Government – Designed for Robbery

Government – Designed for Robbery

Why I’m Looking Forward to the Next Big Crash

First, the Dow dropped 190 points on Monday – or 1%. It was threatening to close below 18,000 for the first time in almost three weeks. We’ll wait to find out. Yesterday, a London-based magazine and a TV station interviewed us. Both asked if we were “pessimistic.”

“Of course not,” we replied. “We expect today’s financial system to fall apart in a terrible crash and depression. But we’re looking forward to it.”

This was not exactly the answer they were looking for… And there’s not enough time in an interview to explain why this view makes any sense at all. The audience must have thought we had lost our mind.

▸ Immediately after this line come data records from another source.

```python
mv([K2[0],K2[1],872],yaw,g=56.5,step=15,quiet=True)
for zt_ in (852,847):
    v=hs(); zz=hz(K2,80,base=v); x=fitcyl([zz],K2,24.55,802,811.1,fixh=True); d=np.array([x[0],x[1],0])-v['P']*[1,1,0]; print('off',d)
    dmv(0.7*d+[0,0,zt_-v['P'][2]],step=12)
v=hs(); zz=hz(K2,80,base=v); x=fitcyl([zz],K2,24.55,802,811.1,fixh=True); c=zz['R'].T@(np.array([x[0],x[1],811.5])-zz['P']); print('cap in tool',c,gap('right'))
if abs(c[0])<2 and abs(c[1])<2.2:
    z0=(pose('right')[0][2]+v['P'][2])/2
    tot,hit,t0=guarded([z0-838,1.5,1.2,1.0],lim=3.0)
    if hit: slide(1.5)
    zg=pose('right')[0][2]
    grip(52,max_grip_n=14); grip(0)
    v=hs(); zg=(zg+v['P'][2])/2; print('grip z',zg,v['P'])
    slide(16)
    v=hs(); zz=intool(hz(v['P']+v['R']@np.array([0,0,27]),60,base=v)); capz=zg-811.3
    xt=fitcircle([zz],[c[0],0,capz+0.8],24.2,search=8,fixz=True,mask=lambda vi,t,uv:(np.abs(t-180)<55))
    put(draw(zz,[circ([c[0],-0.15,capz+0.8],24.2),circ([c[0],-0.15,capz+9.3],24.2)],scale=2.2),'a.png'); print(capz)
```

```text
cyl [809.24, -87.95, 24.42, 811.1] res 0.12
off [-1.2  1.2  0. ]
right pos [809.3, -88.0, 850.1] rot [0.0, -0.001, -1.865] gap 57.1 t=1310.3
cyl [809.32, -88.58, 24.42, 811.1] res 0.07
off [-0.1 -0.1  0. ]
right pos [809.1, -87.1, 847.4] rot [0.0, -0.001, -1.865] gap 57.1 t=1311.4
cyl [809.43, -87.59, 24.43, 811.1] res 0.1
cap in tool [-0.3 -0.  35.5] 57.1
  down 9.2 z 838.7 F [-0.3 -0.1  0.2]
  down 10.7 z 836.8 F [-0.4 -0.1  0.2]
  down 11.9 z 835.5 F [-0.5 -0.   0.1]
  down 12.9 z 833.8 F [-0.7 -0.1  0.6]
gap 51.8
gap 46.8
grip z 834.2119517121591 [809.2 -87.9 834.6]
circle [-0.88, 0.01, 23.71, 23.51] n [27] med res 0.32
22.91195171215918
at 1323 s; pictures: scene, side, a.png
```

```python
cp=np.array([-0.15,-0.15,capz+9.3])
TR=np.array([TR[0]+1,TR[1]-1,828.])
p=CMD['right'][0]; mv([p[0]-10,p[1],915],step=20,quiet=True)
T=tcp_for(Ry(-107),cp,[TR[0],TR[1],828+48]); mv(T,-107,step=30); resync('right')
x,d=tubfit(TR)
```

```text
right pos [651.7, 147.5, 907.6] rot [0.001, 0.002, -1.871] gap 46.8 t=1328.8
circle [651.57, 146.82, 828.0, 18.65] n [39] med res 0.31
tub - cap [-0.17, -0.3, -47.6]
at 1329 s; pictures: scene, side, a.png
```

We also had a meeting with our old friend and editor of the Gloom, Boom & Doom Report Marc Faber yesterday. He helped make sense of our “pessimism.”

“The system is corrupt,” he said. “The government. The banks. The central banks. Big business.”

 

organized crime

 

People always use their wealth and power to try to protect themselves. Sometimes they use it to take wealth and power away from others, too. That’s corruption.

Of course, that’s what government was designed for: to allow one group to rob another. If the elite could take no advantage from it, why would they bother with government at all?

 

Dirty Work

We baby boomers took over in the 1980s. We have been in charge ever since. Since then, we’ve corrupted the economy, the markets, and government. By the 1970s, some of the dirty work was already done: The Nixon administration had ditched honest money. Now, the coast was clear. We could use this new credit-based money to pervert the whole shebang.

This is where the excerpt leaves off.